Sequestrata il primo giorno di lavoro a Livorno
“Il mio primo giorno di lavoro è stato un incubo. Mi hanno obbligata a salire in una macchina, ero con tre sconosciuti. Non sapevo dove mi avrebbero portata e cosa avrei fatto. Mi hanno trasportata per 50 chilometri e ho iniziato a chiedere di riportarmi indietro. Ma loro non si fermavano e mi hanno strappato il telefono dalle mani quando ho provato a chiamare mia figlia. Praticamente mi avevano sequestrata, non potevo scendere dalla macchina. Dovevo vendere contratti di luce, acqua e gas altrimenti non sarei tornata a casa prima di sera. A un semaforo, approfittando del fatto che l’auto si era fermata, sono scesa al volo in mezzo alla strada e da lì sono corsa verso la stazione dei carabinieri” – lo racconta così Giovanna, una mamma di 58 anni, il suo primo giorno di lavoro.
La vicenda
Giovanna risponde ad un annuncio di lavoro, pubblicato da un’azienda di Livorno, per un posto vacante come segretaria. Sembra il lavoro giusto per lei, che è disoccupata e in cerca di un impiego. Invece quel sogno diventa un incubo.
“Sono stata convocata in piazza XI maggio e, una volta entrata in ufficio, ho dovuto riempire un modulo, non mi è stato chiesto neppure il curriculum. All’interno c’era la musica a tutto volume, praticamente era impossibile parlare con le persone che erano in stanza con me” – racconta la donna.
Entra nella stanza del direttore, a sua detta capo area, e le conferma che la posizione ricercata è quella di segretaria, ma Giovanna sembra avere più di un dubbio. Il giorno seguente viene convocata per un giorno di prova.
“Mi dicono di salire in auto con tre persone, mai viste prima, perché per capire il tipo di lavoro dovevo andare in giro. Io non volevo andare ma per convincermi mi hanno detto che si saremmo spostati di un paio di chilometri, sempre su Livorno, per raggiungere un’altra sede” – racconta ancora Giovanna, che comunque accetta.
Dopo svariati chilometri capisce che sono fuori Livorno e che i tre ragazzi a bordo con lei sono dei venditori porta a porta, i quali cercano più volte di vendere contratti di luce e gas ad anziani ignari. Più volte la donna chiede di scendere, ma i tre la ignorano palesemente. Prova a contattare la figlia, ma le tolgono il telefono di mano. In questa situazione capisce di dover scendere da quell’auto.

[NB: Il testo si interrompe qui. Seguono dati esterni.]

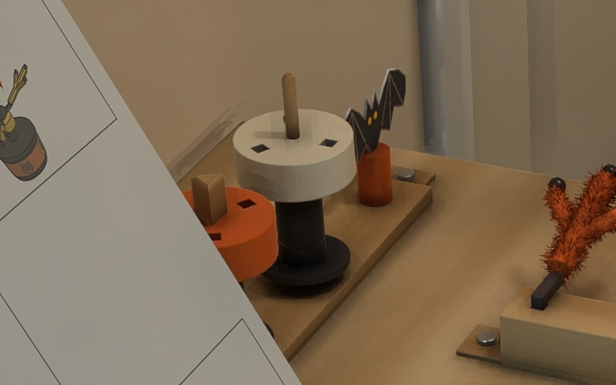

Infine un semaforo, è l’occasione giusta per scendere, e Giovanna lo fa. Scappa da quell’auto e corre verso la stazione dei carabinieri più vicina. Da Livorno si ritrova a San Giminiano. In caserma i militari le chiedono se volesse i soldi del treno per tornare a casa, ma la donna preferisce attendere la figlia che è stata allertata poco prima.
La denuncia mancata
Oltre al danno arriva anche la beffa: Giovanna vuol fare denuncia per sequestro di persona, ma i militari le spiegano che, essendo maggiorenne, è salita sull’auto volontariamente. Dunque la denuncia non era possibile.
“Il problema è che questa società mette ancora annunci su internet. Utilizzando un nome diverso ma dando sempre appuntamenti in vari uffici della città” – conclude Giovanna che ha vissuto una giornata di paura e tensione, piuttosto che di lavoro.